Size-dependent melting modes and behaviors of Ag nanoparticles: a molecular dynamics study

The size-dependent melting behaviors and mechanisms of Ag nanoparticles (NPs) with diameters of 3.5–16 nm were investigated by molecular dynamics (MD). Two distinct melting modes, non-premelting and premelting with transition ranges of about 7–8 nm, for Ag NPs were demonstrated via the evolution of distribution and transition of atomic physical states during annealing. The small Ag NPs (3.5–7 nm) melt abruptly without a stable liquid shell before the melting point, which is characterized as non-premelting. A solid-solid crystal transformation is conducted through the migration of adatoms on the surface of Ag NPs with diameters of 3.5–6 nm before the initial melting, which is mainly responsible for slightly increasing the melting point of Ag NPs.
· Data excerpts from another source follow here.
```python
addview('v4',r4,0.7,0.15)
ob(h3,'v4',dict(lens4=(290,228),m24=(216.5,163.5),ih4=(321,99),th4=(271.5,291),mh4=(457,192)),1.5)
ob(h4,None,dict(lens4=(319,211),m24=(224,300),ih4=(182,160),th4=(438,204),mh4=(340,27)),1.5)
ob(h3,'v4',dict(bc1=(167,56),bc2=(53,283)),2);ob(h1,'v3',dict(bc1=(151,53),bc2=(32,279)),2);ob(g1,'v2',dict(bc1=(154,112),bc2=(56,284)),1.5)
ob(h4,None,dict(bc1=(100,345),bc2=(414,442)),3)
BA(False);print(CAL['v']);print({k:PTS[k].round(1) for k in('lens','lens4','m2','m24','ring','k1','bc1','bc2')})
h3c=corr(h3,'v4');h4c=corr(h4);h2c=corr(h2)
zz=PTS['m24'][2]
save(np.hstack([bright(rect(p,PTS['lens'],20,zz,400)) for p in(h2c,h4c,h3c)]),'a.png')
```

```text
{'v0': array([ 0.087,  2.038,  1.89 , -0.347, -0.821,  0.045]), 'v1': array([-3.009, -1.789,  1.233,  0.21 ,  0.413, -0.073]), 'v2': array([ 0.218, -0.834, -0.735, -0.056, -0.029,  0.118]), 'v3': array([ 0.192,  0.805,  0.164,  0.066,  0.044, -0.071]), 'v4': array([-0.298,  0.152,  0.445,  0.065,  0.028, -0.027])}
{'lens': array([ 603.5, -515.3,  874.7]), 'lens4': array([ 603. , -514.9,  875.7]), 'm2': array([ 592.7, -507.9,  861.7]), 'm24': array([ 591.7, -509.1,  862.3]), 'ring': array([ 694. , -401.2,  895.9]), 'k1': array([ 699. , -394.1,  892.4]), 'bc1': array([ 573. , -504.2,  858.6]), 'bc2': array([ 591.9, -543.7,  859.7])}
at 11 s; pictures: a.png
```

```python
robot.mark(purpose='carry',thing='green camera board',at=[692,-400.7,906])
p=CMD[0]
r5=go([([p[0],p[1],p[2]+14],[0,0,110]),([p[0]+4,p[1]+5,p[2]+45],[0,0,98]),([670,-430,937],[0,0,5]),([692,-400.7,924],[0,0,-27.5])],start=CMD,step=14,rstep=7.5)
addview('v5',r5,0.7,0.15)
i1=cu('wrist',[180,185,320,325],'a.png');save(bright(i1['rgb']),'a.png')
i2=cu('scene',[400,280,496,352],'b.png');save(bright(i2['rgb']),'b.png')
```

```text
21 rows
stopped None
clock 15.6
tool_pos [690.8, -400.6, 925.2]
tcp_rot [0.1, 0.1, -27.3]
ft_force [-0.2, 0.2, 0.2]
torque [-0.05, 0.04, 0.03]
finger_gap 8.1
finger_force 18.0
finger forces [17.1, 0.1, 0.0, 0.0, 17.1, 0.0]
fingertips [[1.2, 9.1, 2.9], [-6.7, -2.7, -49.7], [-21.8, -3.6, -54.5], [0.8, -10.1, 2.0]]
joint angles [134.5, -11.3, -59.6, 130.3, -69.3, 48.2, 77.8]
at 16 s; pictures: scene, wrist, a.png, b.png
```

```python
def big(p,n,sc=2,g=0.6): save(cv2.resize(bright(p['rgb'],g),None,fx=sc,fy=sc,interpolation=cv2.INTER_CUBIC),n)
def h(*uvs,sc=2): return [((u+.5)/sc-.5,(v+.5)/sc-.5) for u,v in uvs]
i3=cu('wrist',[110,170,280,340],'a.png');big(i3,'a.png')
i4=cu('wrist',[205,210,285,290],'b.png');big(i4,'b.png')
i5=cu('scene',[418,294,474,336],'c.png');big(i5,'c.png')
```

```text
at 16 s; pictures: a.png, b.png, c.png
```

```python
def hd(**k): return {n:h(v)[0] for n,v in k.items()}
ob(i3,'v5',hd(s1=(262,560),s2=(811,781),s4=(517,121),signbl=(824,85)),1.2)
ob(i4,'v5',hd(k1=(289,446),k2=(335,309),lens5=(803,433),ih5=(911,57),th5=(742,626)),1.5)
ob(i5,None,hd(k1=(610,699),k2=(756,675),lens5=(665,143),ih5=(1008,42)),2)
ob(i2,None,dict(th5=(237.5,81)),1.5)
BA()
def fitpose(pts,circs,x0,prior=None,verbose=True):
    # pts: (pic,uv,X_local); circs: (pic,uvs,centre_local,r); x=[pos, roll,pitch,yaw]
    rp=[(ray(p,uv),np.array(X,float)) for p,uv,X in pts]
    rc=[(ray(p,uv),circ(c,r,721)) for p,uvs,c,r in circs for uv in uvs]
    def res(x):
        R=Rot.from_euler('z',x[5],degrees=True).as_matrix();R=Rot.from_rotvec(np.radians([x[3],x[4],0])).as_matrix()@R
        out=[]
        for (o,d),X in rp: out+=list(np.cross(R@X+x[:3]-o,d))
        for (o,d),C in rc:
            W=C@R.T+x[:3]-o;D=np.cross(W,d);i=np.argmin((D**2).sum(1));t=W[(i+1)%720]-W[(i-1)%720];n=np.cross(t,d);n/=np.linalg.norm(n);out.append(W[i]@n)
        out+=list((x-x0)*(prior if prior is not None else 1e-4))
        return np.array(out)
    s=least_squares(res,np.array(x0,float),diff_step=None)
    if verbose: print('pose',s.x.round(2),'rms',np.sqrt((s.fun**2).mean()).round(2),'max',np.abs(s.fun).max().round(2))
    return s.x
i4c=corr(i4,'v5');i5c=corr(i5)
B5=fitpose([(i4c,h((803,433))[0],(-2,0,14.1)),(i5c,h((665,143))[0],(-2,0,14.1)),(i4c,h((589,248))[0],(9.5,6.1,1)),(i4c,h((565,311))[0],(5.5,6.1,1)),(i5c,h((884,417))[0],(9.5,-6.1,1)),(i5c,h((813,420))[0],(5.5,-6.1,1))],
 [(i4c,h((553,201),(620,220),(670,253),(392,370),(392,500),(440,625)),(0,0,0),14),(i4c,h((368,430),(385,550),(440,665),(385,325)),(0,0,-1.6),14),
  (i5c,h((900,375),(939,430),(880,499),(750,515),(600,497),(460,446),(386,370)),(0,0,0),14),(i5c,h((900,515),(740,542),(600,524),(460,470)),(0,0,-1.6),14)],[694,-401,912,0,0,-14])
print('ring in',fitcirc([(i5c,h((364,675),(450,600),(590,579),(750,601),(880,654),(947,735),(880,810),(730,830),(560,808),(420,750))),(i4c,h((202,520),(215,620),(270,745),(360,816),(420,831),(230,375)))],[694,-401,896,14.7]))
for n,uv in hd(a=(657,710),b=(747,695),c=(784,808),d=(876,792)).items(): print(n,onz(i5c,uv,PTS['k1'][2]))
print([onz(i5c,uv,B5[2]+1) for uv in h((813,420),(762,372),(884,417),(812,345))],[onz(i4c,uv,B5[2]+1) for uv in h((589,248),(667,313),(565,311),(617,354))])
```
On the other hand, surface premelting of Ag NPs with diameters of 8–16 nm propagates from the outer shell to the inner core with initial anisotropy and late isotropy as the temperature increases, and the close-packed facets {111} melt by a side-consumed way which is responsible for facets {111} melting in advance relative to the crystallographic plane {111}. Once a stable liquid shell is formed, its size-independent minimum thickness is obtained, and a three-layer structure of atomic physical states is set up. Lastly, the theory of point defect-pair (vacancy-interstitial) severing as the mechanism of formation and movement of the solid-liquid interface was also confirmed. Our study provides a basic understanding and theoretical guidance for the research, production and application of Ag NPs.